Methods of reproducing Damascus steel were known during the 19th century, although throughout the 20th century scholars still attempted to “rediscover” it. The assumption is that the technique was “lost” due to a lack of examination of primary research, rather than a true “mystery”.  Rostoker and Bronson had it back-to-front when they wrote in 1990 (p. 132) “Even though we seem to have reasonable explanations for the origin of the damascene pattern, no one has yet replicated the true Damascus sword”.  This is not true, as Anosov had replicated true Damascus swords.  However, recently there have been new discoveries about the mechanisms that cause the appearance of the “Damascus” pattern.

Anosov documented four different crucible charges and processes that he used to produce crucible steel:

 1) Direct reduction from the ore;
 2) (Co)-fusion (or decarburization) of cast  
      iron with iron oxide;
 3) Melting and casting steel into a mould;
 4) Reacting iron and carbon (carburization)
     (Bogachev, 1952, 53-65).

According to Anosov all of these methods produced crucible steel with a Damascus pattern. Crucible charges and processes employed in all other ethnographic accounts, translations from ancient texts, or replication experiments of crucible steel, can be placed into one of Anosov’s four categories, although the details of charges and processes vary.

Studies and attempts to replicate Damascus steel are still being performed, such as by the blacksmith Al Pendray and Richard Furrer in America (pers. com.), and Mike Peterson in Australia (pers. com.). Recent attempts have been conducted by the team of J. Wadsworth and O. D. Sherby (e.g. 1992, 165-172), and by the team led by J. D. Verhoeven (e.g. 2001). Both teams claim to have rediscovered the process of making Damascus steel (Verhoeven, 2001; Sherby and Wadsworth, 1985, 112-120). Sherby and Wadsworth (1985, 112-120) heated steel (1.7%C) castings to 1,150OC for 15 hours and then slowly cooled the steel at a rate of 10O C per hour.  The steel was then reheated to 800O C and rolled to simulate forging.  They reported that a Damascus pattern was visible in the finished product and therefore was a rediscovery of the Damascus steel process. Their method is comparable with Anosov’s third method; however, Sherby and Wadsworth used more modern equipment than Anosov had.  The use of steel casting and the rolling of the steel are inconsistent with traditional historical steel production methods. It is more appropriate to state that Sherby and Wadsworth had found a method of producing a Damascus pattern under modern laboratory conditions using modern technology.

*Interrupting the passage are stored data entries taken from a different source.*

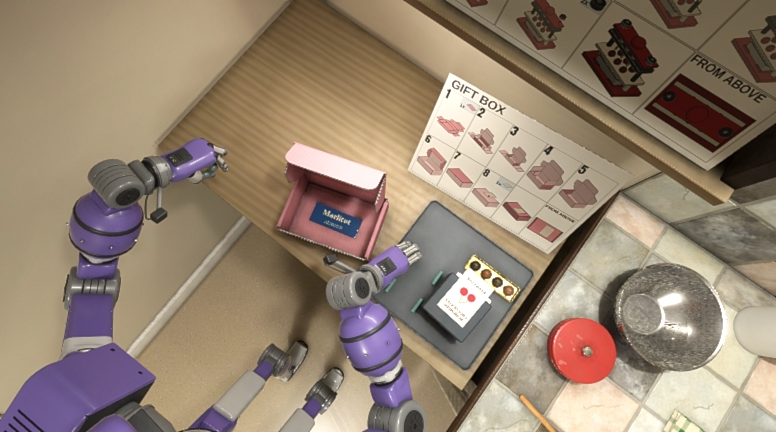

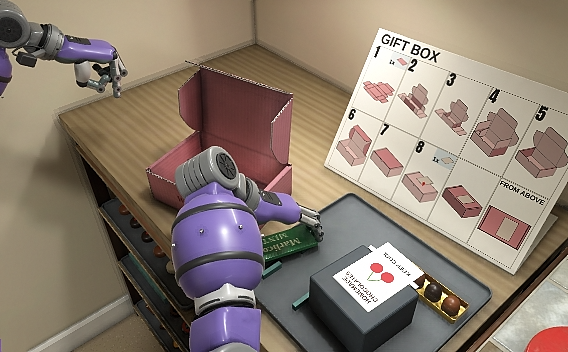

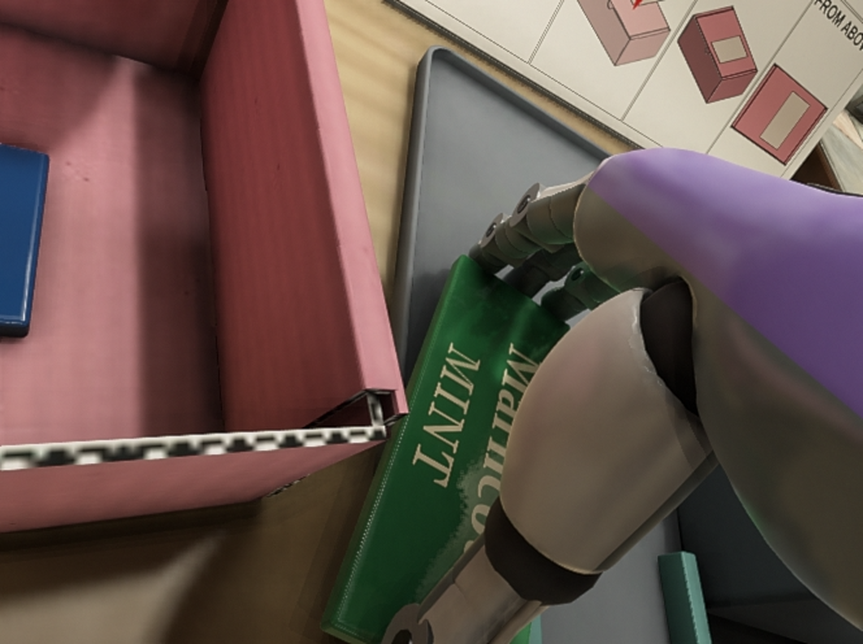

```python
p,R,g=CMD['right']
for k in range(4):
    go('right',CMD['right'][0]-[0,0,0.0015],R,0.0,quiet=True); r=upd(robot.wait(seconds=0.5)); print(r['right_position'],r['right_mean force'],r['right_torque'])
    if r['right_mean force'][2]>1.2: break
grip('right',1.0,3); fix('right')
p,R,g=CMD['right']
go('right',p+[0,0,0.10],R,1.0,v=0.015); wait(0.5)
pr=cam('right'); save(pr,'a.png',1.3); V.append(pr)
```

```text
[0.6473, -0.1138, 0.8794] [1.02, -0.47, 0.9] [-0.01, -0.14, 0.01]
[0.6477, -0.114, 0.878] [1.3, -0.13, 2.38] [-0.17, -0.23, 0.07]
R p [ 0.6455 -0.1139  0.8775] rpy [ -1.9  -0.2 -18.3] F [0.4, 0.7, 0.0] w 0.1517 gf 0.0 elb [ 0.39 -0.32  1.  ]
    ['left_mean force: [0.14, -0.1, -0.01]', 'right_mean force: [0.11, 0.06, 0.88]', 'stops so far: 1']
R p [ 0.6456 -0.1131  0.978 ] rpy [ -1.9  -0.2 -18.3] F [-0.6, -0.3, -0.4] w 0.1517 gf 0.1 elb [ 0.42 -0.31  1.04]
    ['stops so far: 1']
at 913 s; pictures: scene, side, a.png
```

Verhoeven, however, used more traditional methods. Verhoeven et al. (e.g. 2001) primarily used ethnographic reports of wootz production as the inspiration for their experiments. Depending upon the experiment, they used leaves, glass, oyster shells, and steel or wrought iron in the crucible charge. Essentially their experiments were based on a carburization process. Their experiments have contributed to our knowledge of possible crucible charges and the factors needed to produce the characteristic Damascus pattern.